Wednesday 31 July 2013

repairing the attachment.

I mentioned previously HERE that we've gone from being pretty seriously mainstream to being fairly 'crunchy.' We just keep getting crunchier as time goes on, but I want to talk about a really big part of that change - our attachment.

The mommy-baby attachment is incredibly vital, but I didn't know (nor did anyone really emphasize it to me) how deeply important it was until Seth was almost a year old. I feel like I lost that year in a way, being a more mainstream parent because I was far too influenced by the other people in my life. I was more disconnected from my sweet Bear cub then and it still hurts me to look back on how things used to be knowing I cannot take that time back.



I have been battling off and on with the guilt of it for a long time, and have been trying so desperately to change things. I tried to change Seth's habits bred from sleep training and I became so consumed with how I thought things should be I lost sight of what the idea behind attachment parenting really is. I was doing just as much harm to our attachment by trying to change things as I was in using more disconnected methods of parenting. Attachment parenting isn't about the things you do or the stuff you use, it is about listening to what your child needs from you and responding accordingly. Letting them lead how you parent them as they need you to. I had so completely convinced myself that I had messed up and caused my little bear to be an independent free spirit because we had a weak or improperly formed attachment, instead of realizing that even before sleep training and allowing myself to be influenced by others, his personality was there. That wasn't something borne from my choices as his mom, but as who he was as his own person. He would rather sit on his own and flip through a story than constantly be playing with me. And that's okay.

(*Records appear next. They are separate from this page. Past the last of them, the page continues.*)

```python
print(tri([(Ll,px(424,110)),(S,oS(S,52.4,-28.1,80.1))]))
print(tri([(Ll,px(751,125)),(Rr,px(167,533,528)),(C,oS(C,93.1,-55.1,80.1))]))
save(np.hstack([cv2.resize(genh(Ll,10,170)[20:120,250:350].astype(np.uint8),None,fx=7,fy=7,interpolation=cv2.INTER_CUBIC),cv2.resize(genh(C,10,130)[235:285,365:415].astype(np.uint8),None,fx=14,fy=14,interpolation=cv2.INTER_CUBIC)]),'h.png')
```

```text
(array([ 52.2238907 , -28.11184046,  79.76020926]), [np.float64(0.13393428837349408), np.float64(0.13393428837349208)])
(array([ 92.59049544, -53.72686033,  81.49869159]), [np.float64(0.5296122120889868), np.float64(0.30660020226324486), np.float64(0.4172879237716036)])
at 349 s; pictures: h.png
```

Since realizing this I have made leaps and bounds in repairing our attachment as momma and Bear cub. I've always responded to his needs, but I've become much more in tune with him and have paid closer attention to littler things. He loves to be worn, but he wants to be alone and have his own space for sleeping. He is much happier co-bathing, but he still would rather run around with me following (and sometimes he doesn't even care if I do that if the space is new) than be close at my side. That's his personality, and I'm slowly starting to accept the fact that I did not force him into having his personality, he just grew into it on his own. Some of his preferences were caused by some of our past choices, but they're just now a part of that exploding, beautiful personality that I love so much.

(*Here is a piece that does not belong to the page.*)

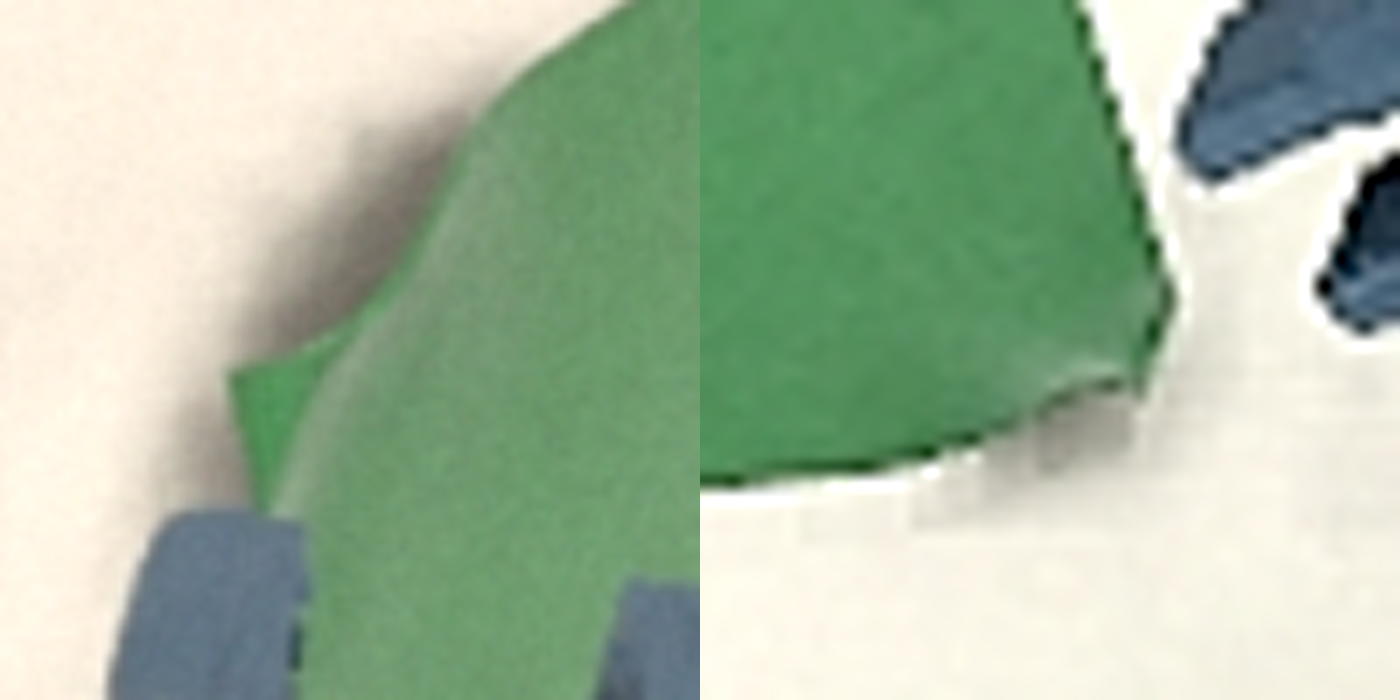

I also realized that it was a little more one sided than I thought. When he's upset, he comes to me. When he's tired, he comes to me. When I leave he usually runs after me and tries to follow. He does those things because we have a very healthy attachment. But I was again focusing on other unimportant things and comparing him to other babies - and I really hate it when I do that. I've started to really check myself on that and remember that the more I worry about our relationship, the less I'm participating in it. And like every other relationship in my life it takes being there actively on both sides to make it thrive.

So to all the moms out there that are fretting over screwing things up in some horrible way, know that so long as you're listening to your child and responding in the best way you can - you're doing a most wonderful job.